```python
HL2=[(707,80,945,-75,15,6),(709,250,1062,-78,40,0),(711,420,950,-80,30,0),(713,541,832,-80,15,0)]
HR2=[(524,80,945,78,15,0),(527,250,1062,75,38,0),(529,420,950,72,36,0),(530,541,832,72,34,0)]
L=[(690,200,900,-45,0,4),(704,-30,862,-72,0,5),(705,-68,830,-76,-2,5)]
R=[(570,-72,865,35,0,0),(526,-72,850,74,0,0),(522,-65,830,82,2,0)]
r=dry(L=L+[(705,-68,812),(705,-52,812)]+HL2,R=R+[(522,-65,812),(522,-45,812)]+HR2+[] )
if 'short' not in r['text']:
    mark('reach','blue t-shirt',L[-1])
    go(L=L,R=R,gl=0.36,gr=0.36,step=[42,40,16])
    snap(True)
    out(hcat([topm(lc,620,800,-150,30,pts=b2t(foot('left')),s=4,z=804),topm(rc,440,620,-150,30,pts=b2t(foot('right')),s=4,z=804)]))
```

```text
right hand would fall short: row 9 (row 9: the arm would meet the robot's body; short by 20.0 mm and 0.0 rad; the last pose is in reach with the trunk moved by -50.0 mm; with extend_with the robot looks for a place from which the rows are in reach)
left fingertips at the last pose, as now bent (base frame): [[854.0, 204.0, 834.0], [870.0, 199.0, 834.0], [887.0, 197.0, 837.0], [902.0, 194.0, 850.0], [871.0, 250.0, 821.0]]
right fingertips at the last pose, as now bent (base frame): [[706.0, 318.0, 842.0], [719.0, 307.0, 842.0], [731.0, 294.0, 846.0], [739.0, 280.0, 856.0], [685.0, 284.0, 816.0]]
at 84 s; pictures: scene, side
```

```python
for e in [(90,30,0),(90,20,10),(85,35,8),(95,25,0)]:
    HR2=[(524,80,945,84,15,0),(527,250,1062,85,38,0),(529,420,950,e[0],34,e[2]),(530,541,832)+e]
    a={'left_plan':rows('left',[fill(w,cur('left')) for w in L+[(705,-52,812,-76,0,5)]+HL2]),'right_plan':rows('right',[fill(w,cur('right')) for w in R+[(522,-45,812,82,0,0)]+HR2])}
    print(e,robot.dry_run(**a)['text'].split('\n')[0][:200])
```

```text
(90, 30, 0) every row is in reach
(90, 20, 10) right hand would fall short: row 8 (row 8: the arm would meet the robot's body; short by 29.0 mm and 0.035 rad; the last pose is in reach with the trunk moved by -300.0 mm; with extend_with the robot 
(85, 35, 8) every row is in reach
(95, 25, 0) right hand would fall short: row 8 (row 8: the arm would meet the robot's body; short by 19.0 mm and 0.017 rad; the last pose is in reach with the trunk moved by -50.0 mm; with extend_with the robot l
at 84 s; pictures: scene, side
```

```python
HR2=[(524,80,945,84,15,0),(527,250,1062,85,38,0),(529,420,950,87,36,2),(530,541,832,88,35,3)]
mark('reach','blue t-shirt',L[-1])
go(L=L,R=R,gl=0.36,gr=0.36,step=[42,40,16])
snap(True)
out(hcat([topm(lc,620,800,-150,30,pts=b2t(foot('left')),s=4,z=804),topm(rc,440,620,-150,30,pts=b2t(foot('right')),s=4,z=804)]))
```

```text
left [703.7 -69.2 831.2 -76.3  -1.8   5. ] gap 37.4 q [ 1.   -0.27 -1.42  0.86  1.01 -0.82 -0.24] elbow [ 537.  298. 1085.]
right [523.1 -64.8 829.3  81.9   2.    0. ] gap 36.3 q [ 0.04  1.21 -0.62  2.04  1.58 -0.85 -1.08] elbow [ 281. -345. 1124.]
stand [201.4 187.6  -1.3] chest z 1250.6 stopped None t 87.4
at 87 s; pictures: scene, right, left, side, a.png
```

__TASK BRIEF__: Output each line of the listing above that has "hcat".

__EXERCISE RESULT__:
    out(hcat([topm(lc,620,800,-150,30,pts=b2t(foot('left')),s=4,z=804),topm(rc,440,620,-150,30,pts=b2t(foot('right')),s=4,z=804)]))
out(hcat([topm(lc,620,800,-150,30,pts=b2t(foot('left')),s=4,z=804),topm(rc,440,620,-150,30,pts=b2t(foot('right')),s=4,z=804)]))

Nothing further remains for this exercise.